There are a few different types of business structures. Each business structure offers certain advantages and disadvantages in legal control, taxes, and liability. If you are creating a business, be familiar with the advantages and disadvantages of the entity you are utilizing.
Also known as Sole Traders. Sole proprietorships consist of ownership by an individual party, which takes on all the risks of business, including debt and legal liability. If any problems arise, the sole proprietor will be held responsible. There is no legal distinction between the sole proprietor and the business the proprietor owns. However, the sole proprietor also maintains full control over the business and takes in all the profit after expenses.
A corporation is a legal entity distinct and apart from the corporation’s owners, referred to as shareholders and managers, known as directors and officers. A corporation may enter into contracts, sell and buy property, and be sued. Corporations can only be created by state statute and to form a corporation, strict guidelines must be adhered. The guidelines are defined by each state’s statutes that cover corporate governance. The shareholders (owners) of a corporation are not responsible (in most instances) for corporate debt. Corporations can be divided into two types: C corporations and S corporations. The main distinction between the two types is that C corporations are taxed separately from their owners while S corporations are not. Instead, the owners pay for the corporation’s taxes on an individual basis. S corporations are subject to eligibility requirements which C corporations are exempt from. Such requirements include, but are not limited to, the number of shareholders, the class of stock and the residency status of the shareholders.
Limited Liability Companies
A Limited Liability Company (LLC) is generally defined as a business entity consisting of one or more persons.
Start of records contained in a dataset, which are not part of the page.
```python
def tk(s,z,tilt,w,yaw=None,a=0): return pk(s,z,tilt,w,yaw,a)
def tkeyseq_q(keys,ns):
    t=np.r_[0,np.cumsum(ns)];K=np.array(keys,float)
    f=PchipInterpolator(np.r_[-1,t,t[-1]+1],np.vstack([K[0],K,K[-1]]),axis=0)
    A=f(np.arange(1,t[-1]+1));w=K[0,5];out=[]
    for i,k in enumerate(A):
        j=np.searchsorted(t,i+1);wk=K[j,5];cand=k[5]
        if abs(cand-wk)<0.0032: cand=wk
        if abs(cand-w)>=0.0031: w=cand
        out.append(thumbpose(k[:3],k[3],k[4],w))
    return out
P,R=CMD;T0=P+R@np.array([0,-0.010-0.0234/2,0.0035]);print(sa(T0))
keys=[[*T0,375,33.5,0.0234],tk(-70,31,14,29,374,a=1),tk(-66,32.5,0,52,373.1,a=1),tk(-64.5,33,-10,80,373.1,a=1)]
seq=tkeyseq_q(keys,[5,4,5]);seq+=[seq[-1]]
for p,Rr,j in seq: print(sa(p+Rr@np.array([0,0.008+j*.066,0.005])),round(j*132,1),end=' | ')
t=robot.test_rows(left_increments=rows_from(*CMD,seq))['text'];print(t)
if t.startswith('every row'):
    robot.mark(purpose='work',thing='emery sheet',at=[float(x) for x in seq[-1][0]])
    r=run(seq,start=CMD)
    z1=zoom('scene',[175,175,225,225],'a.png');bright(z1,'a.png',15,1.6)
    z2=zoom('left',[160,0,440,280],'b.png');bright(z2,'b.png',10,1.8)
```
An LLC, like a corporation, has limited liability under the law. However, limited liability companies are not held to the same strict management requirements as corporations are. In fact LLCs are a legal entity created only by state law. Limited liability companies have managers, members and often employees. The management of the business is by the owners (members) of the LLC.
LLCs, like corporations, are separate legal entities from their owners. They also have a choice in taxing structure which comes from being a hybrid of other entities; LLCs can choose to file taxes as corporations or partnerships. An LLC’s structure is usually less defined then a corporation, making investors wary of supporting them too much.
Generally a limited partnership consists of one or more limited partners and one or more general partners. The role of the general partners is to make the management decisions of the business, while that of the limited partners is limited to providing capital and taking profits as investors. However, 100% of the risk is assumed by the general partners, who also assume all debts and any liabilities and of the limited partnership. Conversely, the limited partners only risk their financial contributions made to the limited partnership. In most cases, all partners in a limited partnership share the profits of the business.